Граф стал ее успокаивать. Он рассыпался в извинениях за то, что так напугал ее, и умолял не придавать значения его словам.
— Я совершенно упустил из виду, что вы менее, чем кто-либо, можете относиться хладнокровно к деяниям этих злодеев, но прошу вас успокоиться, сюда они во всяком случае ни за что не посмеют явиться, здесь полк стоит, здесь проживают такие благородные и просвещенные личности, как ваш супруг, как господин губернатор, как полковой командир и другие, к которым я позволяю и себя причислить, — прибавил он со скромной усмешкой.
«Правда, ты защитишь, если захочешь, на твою дружбу можно положиться, но за то как страшен ты должен быть для тех, кого считаешь врагом!» — мелькнуло у нее в уме, глядя на дышащую силой и энергией фигуру своего нового знакомого.
— Где же они теперь? — спросила она, стараясь казаться спокойной.
— Вчера пронесся слух, что они ограбили хутор Ворошовых…
— Да это только верст десять отсюда! И они там всех убили?
— О нет! Они убивают только в крайнем случае, защищаясь, а у Ворошовых некому было им препятствовать…

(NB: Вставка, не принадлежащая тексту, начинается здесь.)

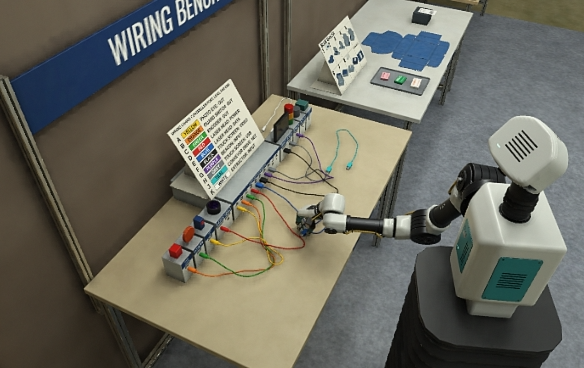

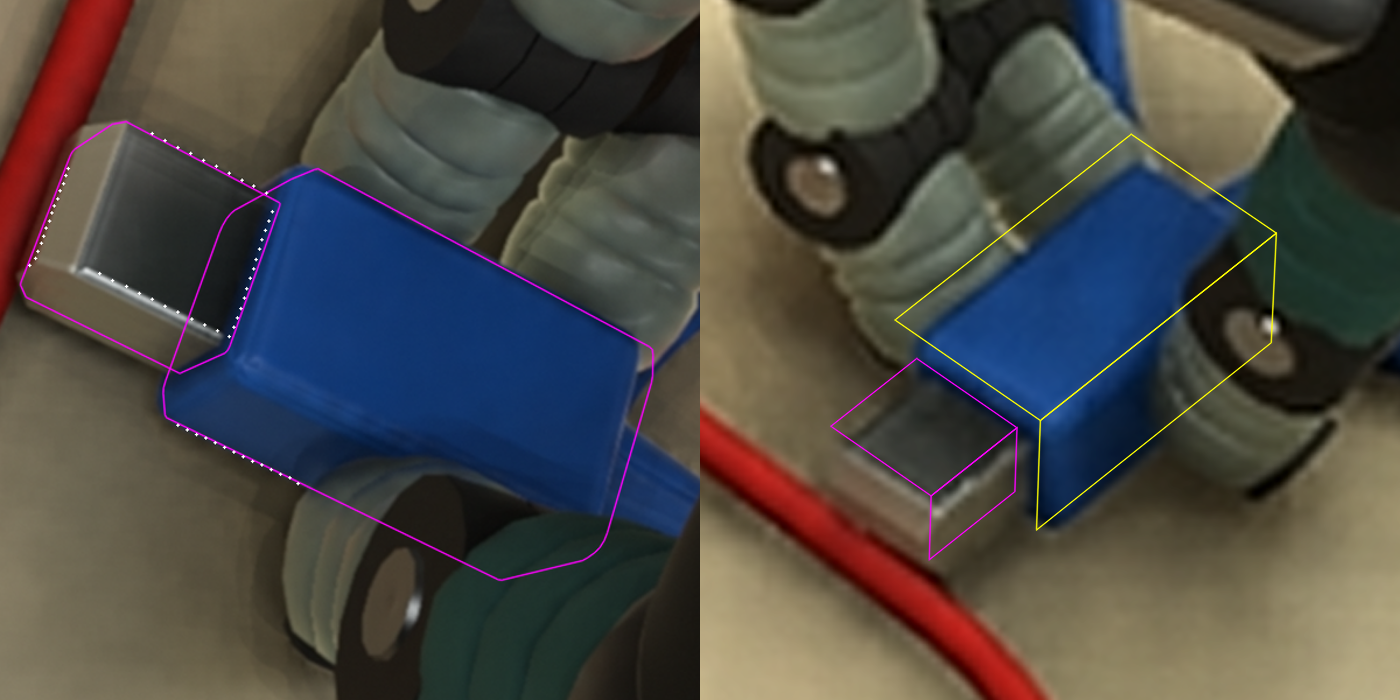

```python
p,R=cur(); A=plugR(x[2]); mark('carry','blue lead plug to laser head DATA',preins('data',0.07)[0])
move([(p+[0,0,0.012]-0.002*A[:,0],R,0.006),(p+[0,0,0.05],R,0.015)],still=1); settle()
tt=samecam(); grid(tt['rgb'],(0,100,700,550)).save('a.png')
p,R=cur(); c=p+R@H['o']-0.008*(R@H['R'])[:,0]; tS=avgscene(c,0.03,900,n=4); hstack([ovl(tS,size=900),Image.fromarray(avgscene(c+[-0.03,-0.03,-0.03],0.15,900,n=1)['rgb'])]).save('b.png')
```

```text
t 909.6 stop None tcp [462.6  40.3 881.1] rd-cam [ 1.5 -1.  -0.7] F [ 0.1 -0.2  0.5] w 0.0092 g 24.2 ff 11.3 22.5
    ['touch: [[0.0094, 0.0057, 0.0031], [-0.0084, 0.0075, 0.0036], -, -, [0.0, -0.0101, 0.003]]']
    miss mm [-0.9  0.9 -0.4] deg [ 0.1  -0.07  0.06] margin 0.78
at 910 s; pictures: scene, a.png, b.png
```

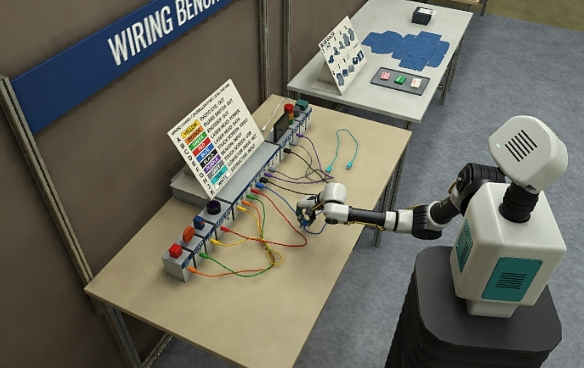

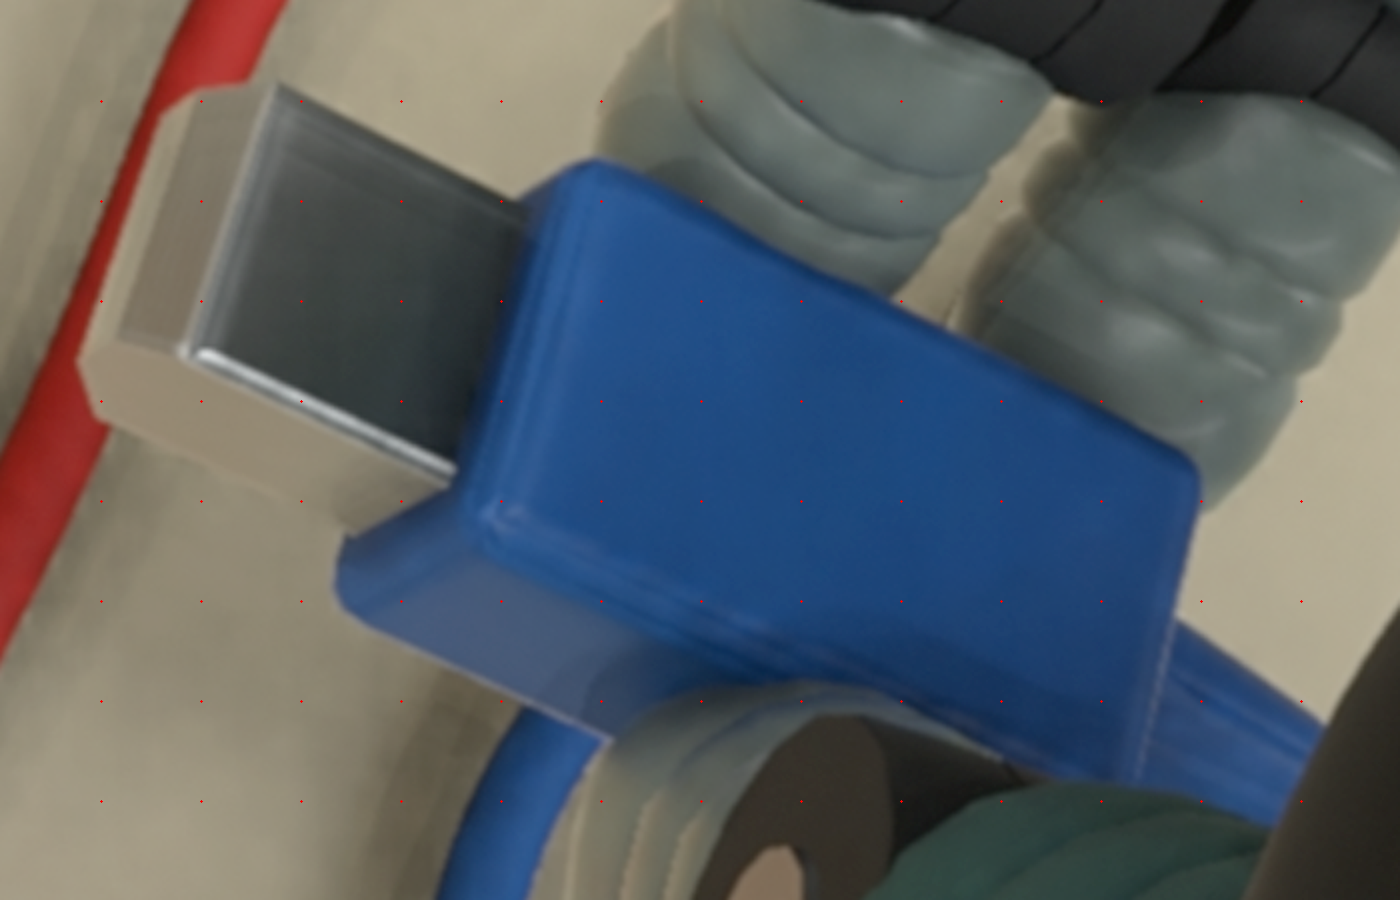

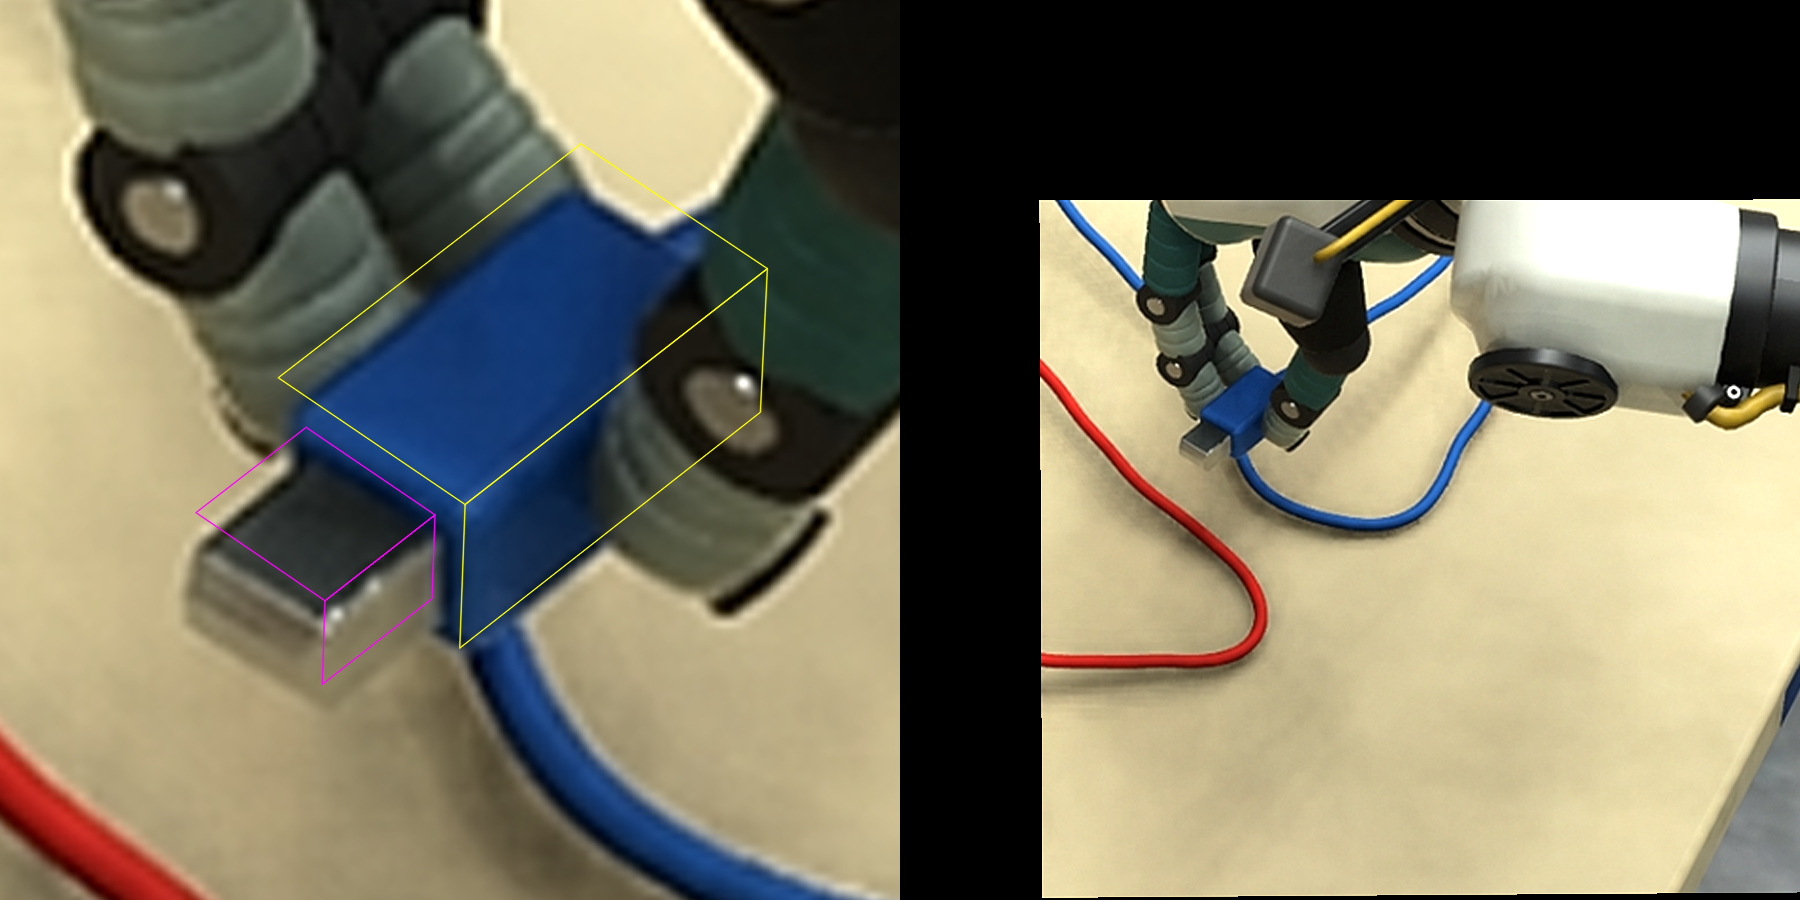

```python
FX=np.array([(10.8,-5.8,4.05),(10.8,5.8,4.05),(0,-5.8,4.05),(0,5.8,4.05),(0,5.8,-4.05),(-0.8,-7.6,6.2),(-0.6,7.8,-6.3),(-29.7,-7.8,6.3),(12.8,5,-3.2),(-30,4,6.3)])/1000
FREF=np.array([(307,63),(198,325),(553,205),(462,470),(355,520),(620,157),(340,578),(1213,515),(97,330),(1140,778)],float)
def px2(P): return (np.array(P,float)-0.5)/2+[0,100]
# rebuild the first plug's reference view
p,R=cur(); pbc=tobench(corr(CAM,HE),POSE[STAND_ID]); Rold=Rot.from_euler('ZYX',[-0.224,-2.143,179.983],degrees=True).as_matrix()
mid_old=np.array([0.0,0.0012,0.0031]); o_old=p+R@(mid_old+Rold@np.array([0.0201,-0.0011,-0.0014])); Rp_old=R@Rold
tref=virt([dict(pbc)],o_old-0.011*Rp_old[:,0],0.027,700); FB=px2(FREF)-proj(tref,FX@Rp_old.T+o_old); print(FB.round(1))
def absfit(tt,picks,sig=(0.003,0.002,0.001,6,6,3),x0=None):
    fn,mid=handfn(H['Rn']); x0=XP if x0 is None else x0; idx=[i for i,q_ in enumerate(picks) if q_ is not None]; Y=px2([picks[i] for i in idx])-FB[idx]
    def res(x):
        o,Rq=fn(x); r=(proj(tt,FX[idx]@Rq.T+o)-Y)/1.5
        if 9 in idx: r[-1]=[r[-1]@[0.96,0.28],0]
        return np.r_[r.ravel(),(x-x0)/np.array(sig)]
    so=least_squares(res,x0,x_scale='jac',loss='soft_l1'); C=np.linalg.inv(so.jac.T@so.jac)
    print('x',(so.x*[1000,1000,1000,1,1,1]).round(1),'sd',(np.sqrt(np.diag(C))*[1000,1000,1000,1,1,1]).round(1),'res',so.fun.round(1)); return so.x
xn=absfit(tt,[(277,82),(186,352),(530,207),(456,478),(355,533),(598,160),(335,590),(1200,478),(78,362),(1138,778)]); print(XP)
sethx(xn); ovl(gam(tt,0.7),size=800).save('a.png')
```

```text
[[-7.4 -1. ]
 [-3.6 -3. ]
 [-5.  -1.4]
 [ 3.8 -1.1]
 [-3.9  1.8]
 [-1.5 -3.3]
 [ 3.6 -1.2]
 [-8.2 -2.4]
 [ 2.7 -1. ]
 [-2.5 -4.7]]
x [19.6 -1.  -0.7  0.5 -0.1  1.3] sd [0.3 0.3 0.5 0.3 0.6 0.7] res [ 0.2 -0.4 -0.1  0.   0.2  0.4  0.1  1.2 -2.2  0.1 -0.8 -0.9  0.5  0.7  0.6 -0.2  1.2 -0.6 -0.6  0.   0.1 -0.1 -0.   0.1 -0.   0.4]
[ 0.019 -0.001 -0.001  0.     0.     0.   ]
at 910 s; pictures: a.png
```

Софья Федоровна вздохнула:
— И все это шайка ужасного Шайдюка?
Граф передернул плечами и развел в недоумении руками.
— Говорят, что это те же самые, что в Епифановском лесу неистовствовали, но я этого не думаю. Эти, без сомнения, убрались подальше, и мы о них не скоро услышим. Награбленного им хватит надолго, а сбывать вещи в здешнем крае, когда только этого и ждут, чтобы напасть на их след, было бы уж чересчур опрометчиво с их стороны. Ведь несчастные родители вашей приемной дочери были иностранцы и, насколько можно судить по клочьям, уцелевшим от их одежды, да по тому, что осталось от их экипажа, это были знатные французские эмигранты. На обломке дверцы дормеза, найденной в снегу, за несколько шагов от места катастрофы, нам удалось отыскать следы стертого герба. Я говорю «нам», — продолжал он, отвечая на недоумевающий взгляд своей собеседницы, — потому что ваш покорный слуга способствовал отчасти этому открытию. Мне известно, что эмигранты стирают гербы, пускаясь в путь, но я знаю также и то, что не все их выскабливают, некоторые ограничиваются закрашиванием их под цвет всего экипажа, и я посоветовал осторожно снять верхний слой краски с найденного осколка дверцы…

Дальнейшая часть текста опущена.